A expectativa do setor é grande porque o novo plano será anunciado em um cenário diferente do observado há um ano. Desde o lançamento do Plano Safra 2025/26, produtores enfrentaram aumento dos juros, restrições orçamentárias, suspensão temporária de linhas equalizadas e dificuldades para acessar financiamento, fatores que levaram diversas entidades a pedir medidas de renegociação de dívidas e reforço no crédito rural.
No ciclo anterior, o governo anunciou R$ 516,2 bilhões para a agricultura empresarial, valor recorde à época. Desse total, R$ 414,7 bilhões foram destinados ao custeio e à comercialização, enquanto R$ 101,5 bilhões ficaram reservados para investimentos em armazenagem, irrigação, inovação tecnológica, recuperação de pastagens e aquisição de máquinas e equipamentos.
Agora, o mercado aguarda para saber se haverá aumento no volume de recursos e, principalmente, como ficarão as taxas de juros. A elevação da taxa básica de juros da economia desde o último Plano Safra aumentou o custo da equalização bancária e reduziu o espaço fiscal do governo para subsidiar operações de crédito rural.

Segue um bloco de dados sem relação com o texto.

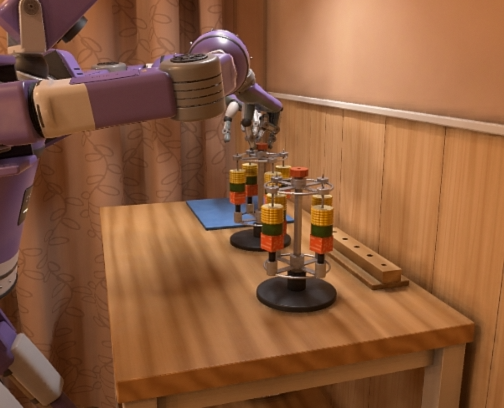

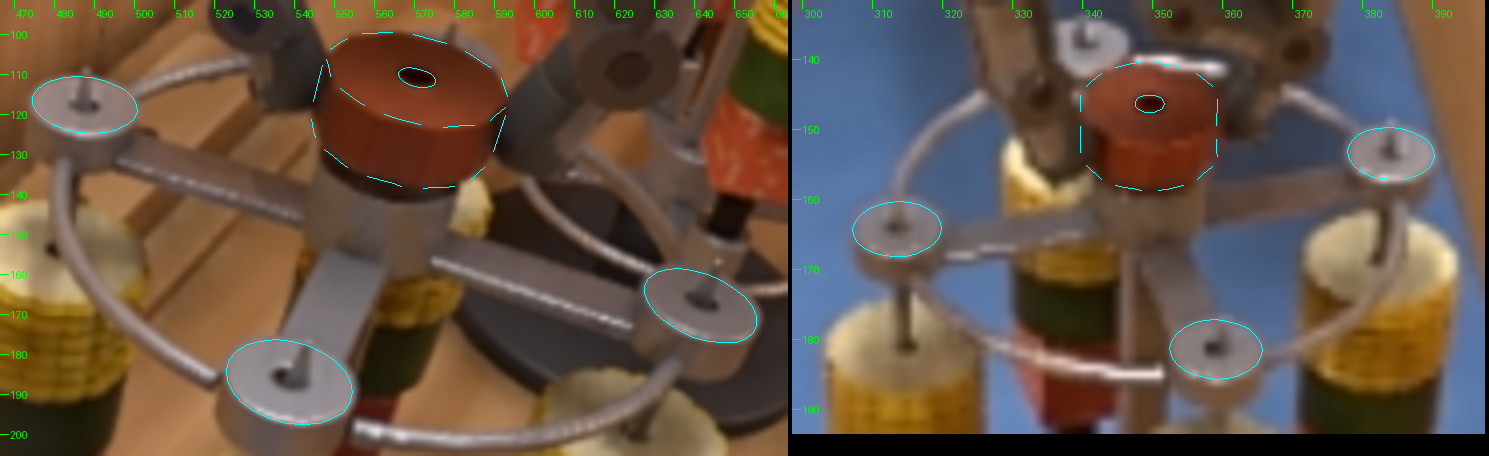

Outro ponto acompanhado de perto pelo setor é a distribuição dos recursos entre as diferentes linhas de financiamento. Entidades do agronegócio defendem reforço nos programas voltados à armazenagem, irrigação, agricultura de baixo carbono e modernização das propriedades, além da ampliação dos limites de financiamento para médios produtores.
O lançamento ocorre às vésperas do início do novo ano agrícola, em 1º de julho, quando passam a valer as condições do Plano Safra 2026/27. Ainda na terça-feira, às 17h, o governo deve anunciar o Plano Safra da Agricultura Familiar.

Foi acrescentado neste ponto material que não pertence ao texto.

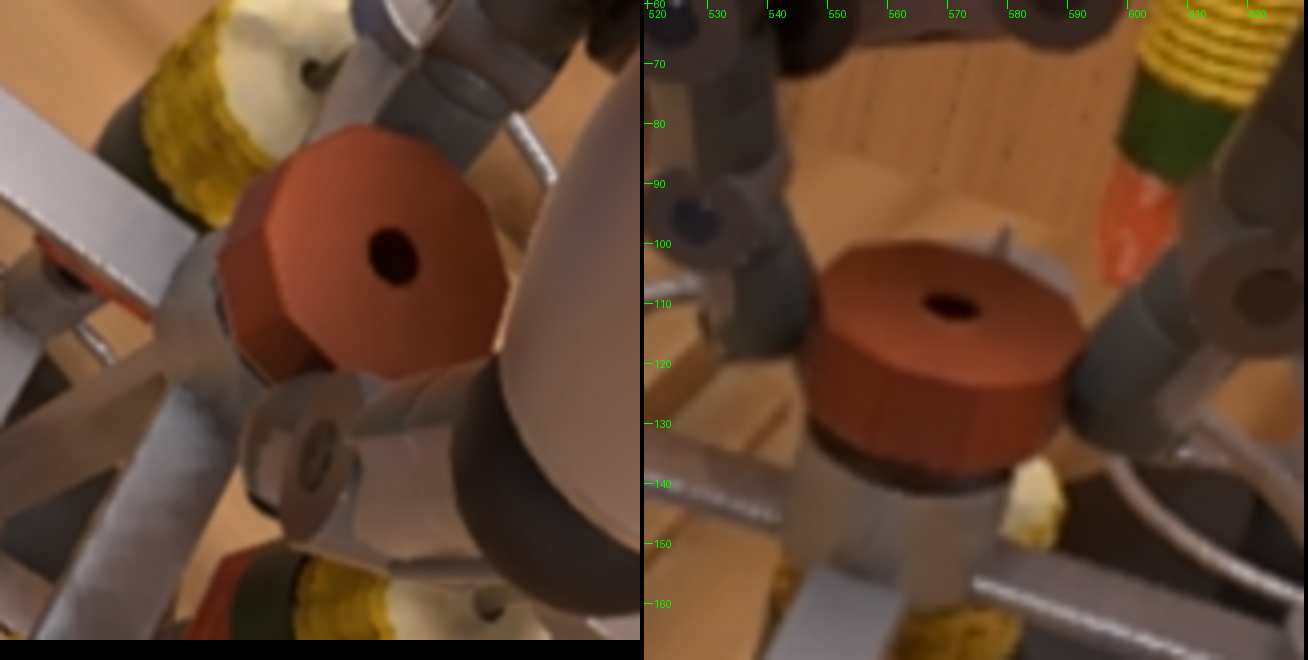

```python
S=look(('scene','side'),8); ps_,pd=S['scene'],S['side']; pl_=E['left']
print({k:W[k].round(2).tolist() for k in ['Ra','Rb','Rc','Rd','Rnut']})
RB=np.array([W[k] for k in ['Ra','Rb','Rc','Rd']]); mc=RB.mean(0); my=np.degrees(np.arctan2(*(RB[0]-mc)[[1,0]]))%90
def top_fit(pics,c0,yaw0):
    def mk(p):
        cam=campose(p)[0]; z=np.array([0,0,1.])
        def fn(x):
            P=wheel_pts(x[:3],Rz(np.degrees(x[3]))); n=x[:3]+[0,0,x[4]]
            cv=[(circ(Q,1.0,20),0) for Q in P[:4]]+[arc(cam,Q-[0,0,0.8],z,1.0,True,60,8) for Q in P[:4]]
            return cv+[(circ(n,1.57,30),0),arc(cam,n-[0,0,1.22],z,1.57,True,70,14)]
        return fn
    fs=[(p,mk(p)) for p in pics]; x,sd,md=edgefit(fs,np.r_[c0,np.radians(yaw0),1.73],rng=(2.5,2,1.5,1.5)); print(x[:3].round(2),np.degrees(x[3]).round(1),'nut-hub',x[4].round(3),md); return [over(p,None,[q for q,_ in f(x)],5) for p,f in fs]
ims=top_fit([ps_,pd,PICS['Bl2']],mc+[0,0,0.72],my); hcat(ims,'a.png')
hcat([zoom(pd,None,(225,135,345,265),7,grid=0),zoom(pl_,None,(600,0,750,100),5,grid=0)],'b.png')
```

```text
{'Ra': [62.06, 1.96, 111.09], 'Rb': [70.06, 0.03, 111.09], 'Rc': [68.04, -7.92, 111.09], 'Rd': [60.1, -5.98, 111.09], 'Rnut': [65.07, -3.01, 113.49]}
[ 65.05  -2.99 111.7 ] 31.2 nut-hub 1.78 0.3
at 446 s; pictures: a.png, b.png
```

A cerimônia da agricultura empresarial será realizada no Palácio do Planalto e deverá contar com a presença do presidente em exercício, Geraldo Alckmin. O presidente Luiz Inácio Lula da Silva cumprirá agenda oficial no Paraguai, durante a Cúpula do Mercosul. Embora incomum, a ausência do presidente é tratada pelo setor como um aspecto secundário diante da expectativa pelos números do programa, que influenciarão diretamente o custo do crédito e o planejamento da próxima safra.